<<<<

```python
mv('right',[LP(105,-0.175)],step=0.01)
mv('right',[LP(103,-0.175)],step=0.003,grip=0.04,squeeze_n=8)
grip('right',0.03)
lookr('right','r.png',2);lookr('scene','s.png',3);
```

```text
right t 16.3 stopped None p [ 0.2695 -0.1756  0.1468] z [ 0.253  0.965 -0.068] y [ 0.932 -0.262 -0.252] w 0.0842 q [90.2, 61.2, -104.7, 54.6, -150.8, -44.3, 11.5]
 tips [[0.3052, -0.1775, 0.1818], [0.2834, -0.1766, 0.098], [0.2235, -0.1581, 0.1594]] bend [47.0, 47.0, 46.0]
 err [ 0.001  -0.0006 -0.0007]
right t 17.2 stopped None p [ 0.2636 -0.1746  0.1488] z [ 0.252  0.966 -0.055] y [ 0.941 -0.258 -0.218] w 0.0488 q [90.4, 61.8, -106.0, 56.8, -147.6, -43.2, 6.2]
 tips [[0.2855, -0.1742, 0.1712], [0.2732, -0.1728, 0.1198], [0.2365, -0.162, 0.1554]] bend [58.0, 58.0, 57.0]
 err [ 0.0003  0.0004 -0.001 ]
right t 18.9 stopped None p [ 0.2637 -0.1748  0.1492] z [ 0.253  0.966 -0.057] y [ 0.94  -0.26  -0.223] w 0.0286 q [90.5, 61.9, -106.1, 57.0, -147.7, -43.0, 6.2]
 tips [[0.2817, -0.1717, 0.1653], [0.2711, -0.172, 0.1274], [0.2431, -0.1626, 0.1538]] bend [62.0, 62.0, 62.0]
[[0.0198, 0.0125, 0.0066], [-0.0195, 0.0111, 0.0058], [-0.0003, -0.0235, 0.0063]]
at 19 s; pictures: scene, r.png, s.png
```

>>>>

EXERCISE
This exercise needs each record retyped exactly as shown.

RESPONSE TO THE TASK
```python
mv('right',[LP(105,-0.175)],step=0.01)
mv('right',[LP(103,-0.175)],step=0.003,grip=0.04,squeeze_n=8)
grip('right',0.03)
lookr('right','r.png',2);lookr('scene','s.png',3);
```

```text
right t 16.3 stopped None p [ 0.2695 -0.1756  0.1468] z [ 0.253  0.965 -0.068] y [ 0.932 -0.262 -0.252] w 0.0842 q [90.2, 61.2, -104.7, 54.6, -150.8, -44.3, 11.5]
 tips [[0.3052, -0.1775, 0.1818], [0.2834, -0.1766, 0.098], [0.2235, -0.1581, 0.1594]] bend [47.0, 47.0, 46.0]
 err [ 0.001  -0.0006 -0.0007]
right t 17.2 stopped None p [ 0.2636 -0.1746  0.1488] z [ 0.252  0.966 -0.055] y [ 0.941 -0.258 -0.218] w 0.0488 q [90.4, 61.8, -106.0, 56.8, -147.6, -43.2, 6.2]
 tips [[0.2855, -0.1742, 0.1712], [0.2732, -0.1728, 0.1198], [0.2365, -0.162, 0.1554]] bend [58.0, 58.0, 57.0]
 err [ 0.0003  0.0004 -0.001 ]
right t 18.9 stopped None p [ 0.2637 -0.1748  0.1492] z [ 0.253  0.966 -0.057] y [ 0.94  -0.26  -0.223] w 0.0286 q [90.5, 61.9, -106.1, 57.0, -147.7, -43.0, 6.2]
 tips [[0.2817, -0.1717, 0.1653], [0.2711, -0.172, 0.1274], [0.2431, -0.1626, 0.1538]] bend [62.0, 62.0, 62.0]
[[0.0198, 0.0125, 0.0066], [-0.0195, 0.0111, 0.0058], [-0.0003, -0.0235, 0.0063]]
at 19 s; pictures: scene, r.png, s.png
```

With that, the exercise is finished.